THE last four pictures Jamie Hyatt posted on the home page of Cumnor's Glasshouse Studios, which he runs when he isn't being the front man for Family Machine, weren’t shots of bands rehearsing, but breath-taking views of the surrounding countryside at twilight, with captions like "this is getting ridiculous", "this view is starting to get in the way of work" and, eventually, "probably not a bad thing really".

At 43, having become a father for the second time in July (his first is now three) and after spending a year wrenching the legendary hilltop studios back from the brink to restore them to their former glory, Mr Hyatt is definitely entitled to take a few evenings just sitting and admiring the idyllic vista from his office window.

It’s those views that are encapsulated in Family Machine's long-awaited second long-player, Houses that You Lived In: the first words of opening track Friends with the Wolves are "make friends with the wolves, they live in the walls, don't they/ just stare at the sun, just stand there all day, always".

The second track is about going for a really long walk, then walking home again - lovely.

Like great Oxford bands before them - This Town Needs Guns with Animals, and Stornoway's Beachcomber's windowsill, Family Machine have been seduced, and rightly so, by the natural world surrounding and often threatening to invade our quaint city.

In Jamie's own words: "Houses That You Lived In is about living and dying. It's about the little stories that are in the big life story that we are all in the middle of.

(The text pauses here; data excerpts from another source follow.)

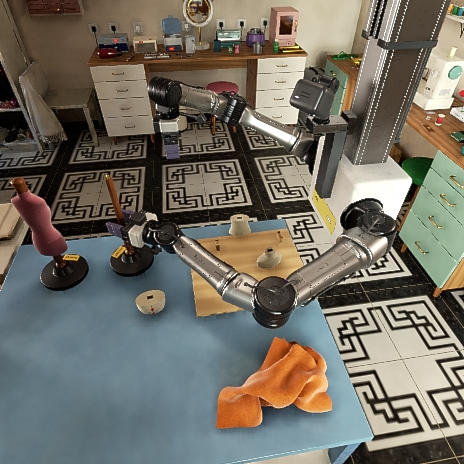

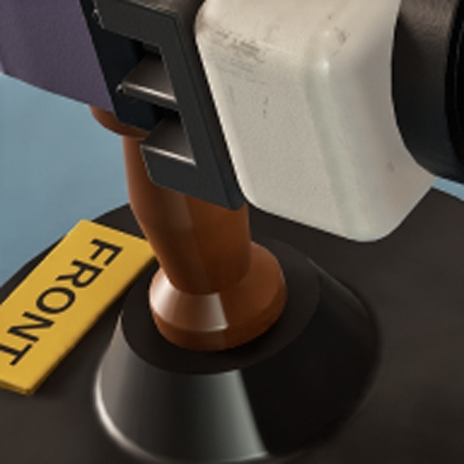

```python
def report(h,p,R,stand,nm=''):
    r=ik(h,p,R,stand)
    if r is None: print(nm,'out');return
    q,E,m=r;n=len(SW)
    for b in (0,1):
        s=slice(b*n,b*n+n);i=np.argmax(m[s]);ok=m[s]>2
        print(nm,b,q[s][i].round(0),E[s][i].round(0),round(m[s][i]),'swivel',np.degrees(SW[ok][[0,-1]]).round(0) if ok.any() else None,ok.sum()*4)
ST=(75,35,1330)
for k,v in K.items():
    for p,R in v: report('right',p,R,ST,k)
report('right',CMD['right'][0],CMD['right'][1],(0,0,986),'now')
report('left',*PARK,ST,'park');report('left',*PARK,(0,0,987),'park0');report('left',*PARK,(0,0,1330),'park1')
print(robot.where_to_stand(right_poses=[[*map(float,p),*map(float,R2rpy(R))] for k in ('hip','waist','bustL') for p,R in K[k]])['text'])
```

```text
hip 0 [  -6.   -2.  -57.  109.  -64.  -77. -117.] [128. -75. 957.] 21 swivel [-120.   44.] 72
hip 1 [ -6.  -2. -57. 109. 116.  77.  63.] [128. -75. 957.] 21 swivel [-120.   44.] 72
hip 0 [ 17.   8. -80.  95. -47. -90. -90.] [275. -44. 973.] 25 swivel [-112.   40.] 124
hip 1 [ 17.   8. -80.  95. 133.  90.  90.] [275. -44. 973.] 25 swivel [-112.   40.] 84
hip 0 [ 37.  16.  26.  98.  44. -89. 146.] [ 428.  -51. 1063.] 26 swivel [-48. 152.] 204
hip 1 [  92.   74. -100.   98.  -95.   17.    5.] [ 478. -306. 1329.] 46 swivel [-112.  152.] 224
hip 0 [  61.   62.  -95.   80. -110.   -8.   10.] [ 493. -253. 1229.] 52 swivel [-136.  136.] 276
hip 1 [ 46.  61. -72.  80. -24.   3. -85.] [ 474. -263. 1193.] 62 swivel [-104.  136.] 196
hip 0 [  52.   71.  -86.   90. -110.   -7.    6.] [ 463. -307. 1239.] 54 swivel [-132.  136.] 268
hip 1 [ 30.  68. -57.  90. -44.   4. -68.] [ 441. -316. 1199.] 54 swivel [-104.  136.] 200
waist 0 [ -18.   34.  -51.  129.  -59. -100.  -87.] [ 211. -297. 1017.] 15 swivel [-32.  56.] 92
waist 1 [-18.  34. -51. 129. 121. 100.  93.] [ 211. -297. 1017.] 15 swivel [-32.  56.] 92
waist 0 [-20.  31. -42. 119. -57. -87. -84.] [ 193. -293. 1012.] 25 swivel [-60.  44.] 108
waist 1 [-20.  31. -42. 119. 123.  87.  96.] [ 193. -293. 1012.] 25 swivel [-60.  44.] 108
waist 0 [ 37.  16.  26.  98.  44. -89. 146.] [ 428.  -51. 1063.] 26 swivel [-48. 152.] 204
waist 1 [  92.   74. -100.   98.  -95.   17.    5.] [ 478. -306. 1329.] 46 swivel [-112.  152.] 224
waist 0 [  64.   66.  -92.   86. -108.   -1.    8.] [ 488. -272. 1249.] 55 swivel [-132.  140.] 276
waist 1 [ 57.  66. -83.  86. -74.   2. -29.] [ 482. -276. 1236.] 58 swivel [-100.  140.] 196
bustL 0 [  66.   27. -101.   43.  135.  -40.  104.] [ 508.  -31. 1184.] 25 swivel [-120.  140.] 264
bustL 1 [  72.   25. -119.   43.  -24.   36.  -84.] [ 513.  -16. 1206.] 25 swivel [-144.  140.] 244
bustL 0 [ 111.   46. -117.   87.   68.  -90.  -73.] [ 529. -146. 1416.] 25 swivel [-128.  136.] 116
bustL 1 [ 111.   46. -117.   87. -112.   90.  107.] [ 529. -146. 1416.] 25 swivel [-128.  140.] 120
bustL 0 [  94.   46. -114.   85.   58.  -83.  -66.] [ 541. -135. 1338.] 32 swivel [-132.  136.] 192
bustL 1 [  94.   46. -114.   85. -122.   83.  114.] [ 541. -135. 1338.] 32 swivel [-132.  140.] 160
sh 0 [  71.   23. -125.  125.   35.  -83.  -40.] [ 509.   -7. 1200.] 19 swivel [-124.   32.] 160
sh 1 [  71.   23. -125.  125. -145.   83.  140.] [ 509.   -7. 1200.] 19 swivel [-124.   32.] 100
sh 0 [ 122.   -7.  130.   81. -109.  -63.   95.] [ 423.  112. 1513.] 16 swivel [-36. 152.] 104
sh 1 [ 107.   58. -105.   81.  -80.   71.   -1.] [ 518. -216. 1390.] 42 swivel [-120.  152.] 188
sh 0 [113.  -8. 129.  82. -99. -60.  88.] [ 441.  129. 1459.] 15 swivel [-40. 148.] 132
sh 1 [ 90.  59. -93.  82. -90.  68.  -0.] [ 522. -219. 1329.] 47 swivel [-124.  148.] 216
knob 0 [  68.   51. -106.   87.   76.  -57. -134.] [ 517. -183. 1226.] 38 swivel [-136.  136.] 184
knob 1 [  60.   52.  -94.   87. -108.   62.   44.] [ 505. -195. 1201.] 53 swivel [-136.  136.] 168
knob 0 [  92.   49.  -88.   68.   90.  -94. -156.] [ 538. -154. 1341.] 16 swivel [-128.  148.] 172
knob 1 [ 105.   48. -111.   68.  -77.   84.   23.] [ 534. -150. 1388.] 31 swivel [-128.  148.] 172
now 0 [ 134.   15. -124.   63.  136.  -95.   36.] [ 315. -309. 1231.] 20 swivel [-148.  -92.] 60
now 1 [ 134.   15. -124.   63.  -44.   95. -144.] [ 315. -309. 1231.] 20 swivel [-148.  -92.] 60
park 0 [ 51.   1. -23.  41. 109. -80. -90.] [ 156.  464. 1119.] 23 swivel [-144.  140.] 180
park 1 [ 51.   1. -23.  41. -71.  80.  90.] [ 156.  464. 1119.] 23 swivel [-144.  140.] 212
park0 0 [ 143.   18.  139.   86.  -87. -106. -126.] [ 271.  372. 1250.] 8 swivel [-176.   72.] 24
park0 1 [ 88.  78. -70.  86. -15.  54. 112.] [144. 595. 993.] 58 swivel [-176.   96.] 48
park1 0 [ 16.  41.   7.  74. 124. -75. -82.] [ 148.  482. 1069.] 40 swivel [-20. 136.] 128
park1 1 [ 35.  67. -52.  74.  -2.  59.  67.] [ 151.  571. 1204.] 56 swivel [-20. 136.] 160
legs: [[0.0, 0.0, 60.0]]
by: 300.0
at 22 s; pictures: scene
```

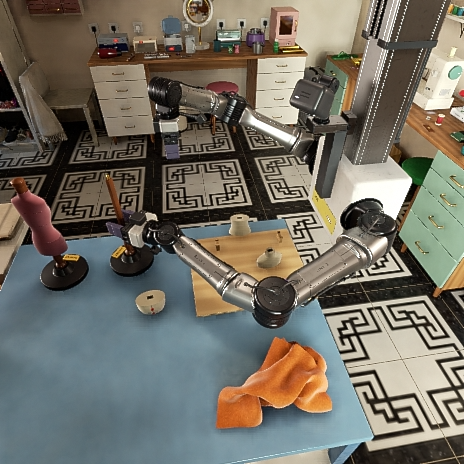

"It's about the fear, the joy and just the general feeling that everything is just as it is."

Track three, Quiet as a Mouse, definitely nails the fear element, being about breaking into someone's house while they're in it, then just watching them.

The Oxford four-piece have certainly done a fair bit of living since they last graced us with a release - their 2008 debut You Are the Family Machine.

Since then they've toured the UK and abroad, supporting Gaz Coombes, Stornoway, Mark Gardiner, Frank Turner and Noah and The Whale.

Hyatt adds: "Houses That You Live In is the culmination of several years of experienced musicianship, song writing, and live performance that can be heard in every raw beat, pluck and nuance."

Their last live show, reviewed by the Oxford Mail, possibly did more justice to that claim than the record ever could - playing to an intimate crowd at Cowley Road's Restore cafe at a one-of-a-kind gig, the family's delicate acoustic machinations arrested the audience, giving tingly sensations all round.

Let's hope they can capture some of that magic with their album launch show at the Bullingdon, Cowley Road, on Wednesday, September 23.

*Houses That You Live In is released on August 28 via the Beard Museum label.